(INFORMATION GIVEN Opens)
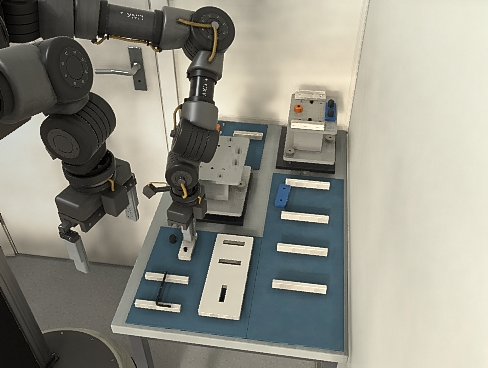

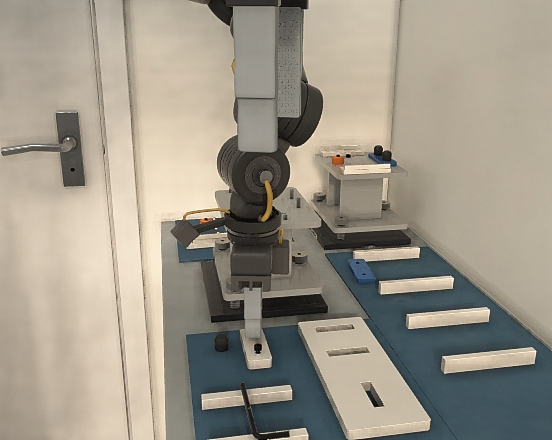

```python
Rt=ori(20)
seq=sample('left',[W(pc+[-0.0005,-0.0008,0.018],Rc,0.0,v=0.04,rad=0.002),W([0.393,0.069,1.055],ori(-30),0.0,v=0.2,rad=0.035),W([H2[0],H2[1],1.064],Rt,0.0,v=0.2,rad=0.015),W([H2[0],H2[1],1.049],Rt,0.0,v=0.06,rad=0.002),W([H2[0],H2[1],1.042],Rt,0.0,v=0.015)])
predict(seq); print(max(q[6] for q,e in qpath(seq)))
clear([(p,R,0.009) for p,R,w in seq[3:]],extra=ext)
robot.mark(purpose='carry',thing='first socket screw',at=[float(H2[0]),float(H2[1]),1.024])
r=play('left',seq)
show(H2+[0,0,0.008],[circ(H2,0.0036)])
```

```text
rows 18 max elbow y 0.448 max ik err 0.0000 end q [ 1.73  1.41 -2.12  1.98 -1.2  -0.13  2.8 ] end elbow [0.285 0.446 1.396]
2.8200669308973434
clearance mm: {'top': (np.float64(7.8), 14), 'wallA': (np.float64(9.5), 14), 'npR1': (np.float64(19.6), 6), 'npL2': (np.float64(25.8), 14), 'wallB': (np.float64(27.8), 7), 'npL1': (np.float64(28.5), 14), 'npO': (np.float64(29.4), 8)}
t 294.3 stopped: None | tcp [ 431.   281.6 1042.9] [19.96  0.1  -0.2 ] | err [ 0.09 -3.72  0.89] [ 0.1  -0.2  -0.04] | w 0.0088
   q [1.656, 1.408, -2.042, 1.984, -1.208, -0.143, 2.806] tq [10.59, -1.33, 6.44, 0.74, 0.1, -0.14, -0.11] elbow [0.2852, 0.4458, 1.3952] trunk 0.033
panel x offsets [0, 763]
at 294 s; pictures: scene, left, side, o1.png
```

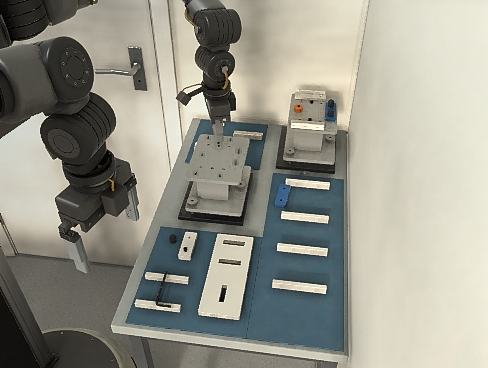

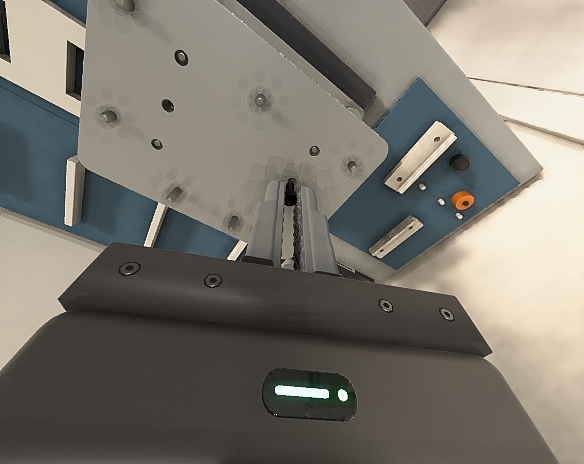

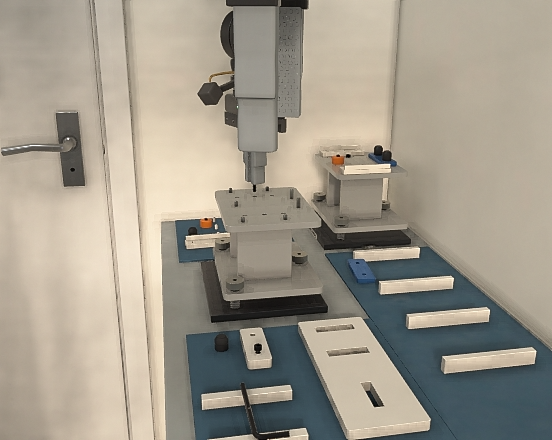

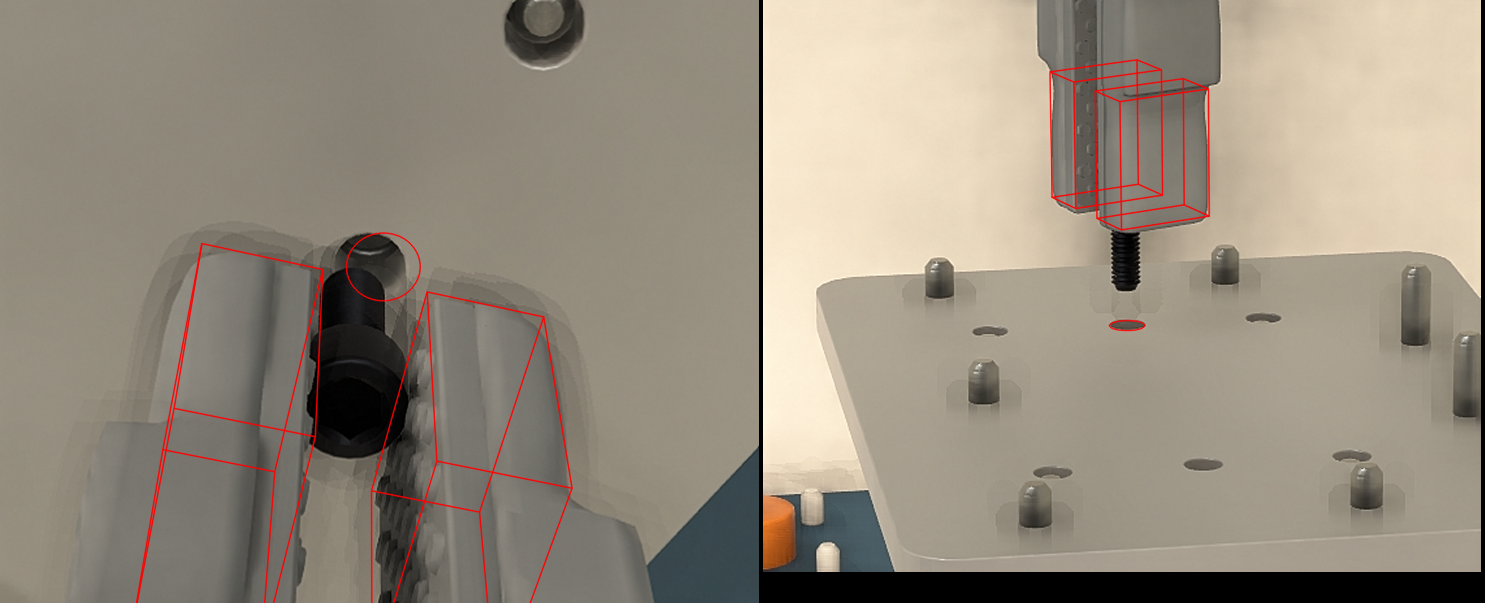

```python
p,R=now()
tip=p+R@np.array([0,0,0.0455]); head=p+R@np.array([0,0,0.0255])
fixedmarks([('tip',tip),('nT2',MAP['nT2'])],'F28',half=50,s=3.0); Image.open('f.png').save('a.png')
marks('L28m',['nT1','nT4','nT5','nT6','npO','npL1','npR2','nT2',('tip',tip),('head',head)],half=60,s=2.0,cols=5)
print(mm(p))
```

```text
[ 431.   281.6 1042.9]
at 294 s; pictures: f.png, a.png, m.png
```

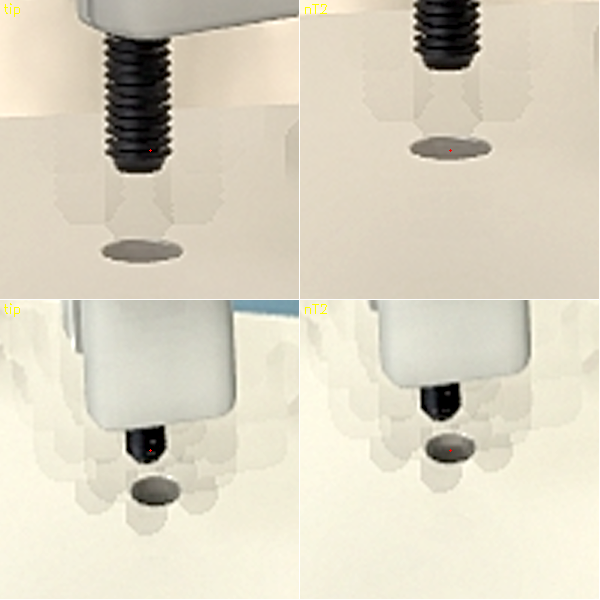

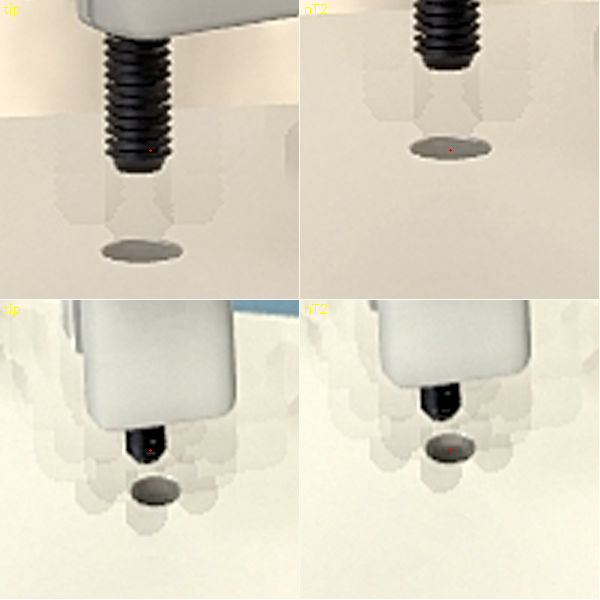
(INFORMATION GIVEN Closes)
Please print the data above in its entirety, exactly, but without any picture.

```python
Rt=ori(20)
seq=sample('left',[W(pc+[-0.0005,-0.0008,0.018],Rc,0.0,v=0.04,rad=0.002),W([0.393,0.069,1.055],ori(-30),0.0,v=0.2,rad=0.035),W([H2[0],H2[1],1.064],Rt,0.0,v=0.2,rad=0.015),W([H2[0],H2[1],1.049],Rt,0.0,v=0.06,rad=0.002),W([H2[0],H2[1],1.042],Rt,0.0,v=0.015)])
predict(seq); print(max(q[6] for q,e in qpath(seq)))
clear([(p,R,0.009) for p,R,w in seq[3:]],extra=ext)
robot.mark(purpose='carry',thing='first socket screw',at=[float(H2[0]),float(H2[1]),1.024])
r=play('left',seq)
show(H2+[0,0,0.008],[circ(H2,0.0036)])
```

```text
rows 18 max elbow y 0.448 max ik err 0.0000 end q [ 1.73  1.41 -2.12  1.98 -1.2  -0.13  2.8 ] end elbow [0.285 0.446 1.396]
2.8200669308973434
clearance mm: {'top': (np.float64(7.8), 14), 'wallA': (np.float64(9.5), 14), 'npR1': (np.float64(19.6), 6), 'npL2': (np.float64(25.8), 14), 'wallB': (np.float64(27.8), 7), 'npL1': (np.float64(28.5), 14), 'npO': (np.float64(29.4), 8)}
t 294.3 stopped: None | tcp [ 431.   281.6 1042.9] [19.96  0.1  -0.2 ] | err [ 0.09 -3.72  0.89] [ 0.1  -0.2  -0.04] | w 0.0088
   q [1.656, 1.408, -2.042, 1.984, -1.208, -0.143, 2.806] tq [10.59, -1.33, 6.44, 0.74, 0.1, -0.14, -0.11] elbow [0.2852, 0.4458, 1.3952] trunk 0.033
panel x offsets [0, 763]
at 294 s; pictures: scene, left, side, o1.png
```





```python
p,R=now()
tip=p+R@np.array([0,0,0.0455]); head=p+R@np.array([0,0,0.0255])
fixedmarks([('tip',tip),('nT2',MAP['nT2'])],'F28',half=50,s=3.0); Image.open('f.png').save('a.png')
marks('L28m',['nT1','nT4','nT5','nT6','npO','npL1','npR2','nT2',('tip',tip),('head',head)],half=60,s=2.0,cols=5)
print(mm(p))
```

```text
[ 431.   281.6 1042.9]
at 294 s; pictures: f.png, a.png, m.png
```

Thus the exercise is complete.